A five-point plan for ending the Aids pandemic has been unveiled by the US secretary of state, Hillary Clinton, who said the Obama administration would focus efforts on women and girls but also the stigmatised communities most affected by HIV – drug users, sex workers and men who have sex with men.
"Make no mistake about it – HIV may well be with us into the future, but the disease that it causes need not be," said Clinton at the launch of the so-called Blueprint at the state department in Washington before World Aids Day on Saturday.
Advances in science and technology have now made it possible for the next generation to be Aids free, said Clinton. Babies need not be born with HIV infection as drug regimes can prevent transmission of the virus from the mother at birth, and adults with HIV can receive treatment which keeps them well and stops them infecting their partners. Progress is also being made on developing microbicides and vaccines which will protect healthy people from infection.
A report from UNAids last week showed that over the past decade, the rate of new infections had dropped by more than half in 25 low and middle-income countries, including Zimbabwe with a drop of 50% and Malawi with a drop of 73%. "As we continue to drive down the number of new infections and drive up the number of people on treatment, eventually we will be able to treat more people than become infected every year. That will be the tipping point. We will then get ahead of the pandemic and an Aids-free generation will be in our sight," said Clinton.
The Blueprint will:
• Rapidly scale up the most effective treatment and prevention interventions. That will include getting more people on antiretroviral drugs which keep them not only healthy but less infectious. The US president's emergency plan for Aids relief (Pepfar) has already funded drugs for 5.1 million people out of the total of more than 8 million on treatment worldwide – a 200% increase since 2008.
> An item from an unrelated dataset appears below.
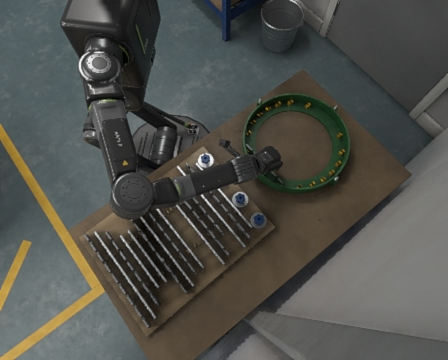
• Focus efforts where the virus is, targeting populations at greatest risk and who suffer most from stigma: those who inject drugs, sex workers as well as those trafficked into prostitution and men who have sex with men. It will also focus more intently on women and girls who are put at risk through gender discrimination and violence, integrating HIV programmes with family planning and reproductive health.
• Promote sustainability and effectiveness – for example, Pepfar has saved billions of dollars by buying generic instead of brand-name HIV drugs, said Clinton.
• Encourage affected countries to step up efforts to protect and help their own communities and urge donors to meet their funding commitments.
• Support research into new scientific advances and innovative approaches. "It is science that has brought us to this point. It is science that will allow us to finish the job," said Clinton.
The secretary of state called on Eric Goosby, the US global Aids co-ordinator, to produce the Blueprint at the International Aids Conference in Washington DC in July, when she pledged that the Obama administration would do whatever it took to end the HIV epidemic. She told the 25,000-strong conference: "I'm here to make it absolutely clear that the US is committed and will remain committed to achieving an Aids-free generation. We will not back off and we will not back down. We will fight for the resources necessary to achieve this historic milestone."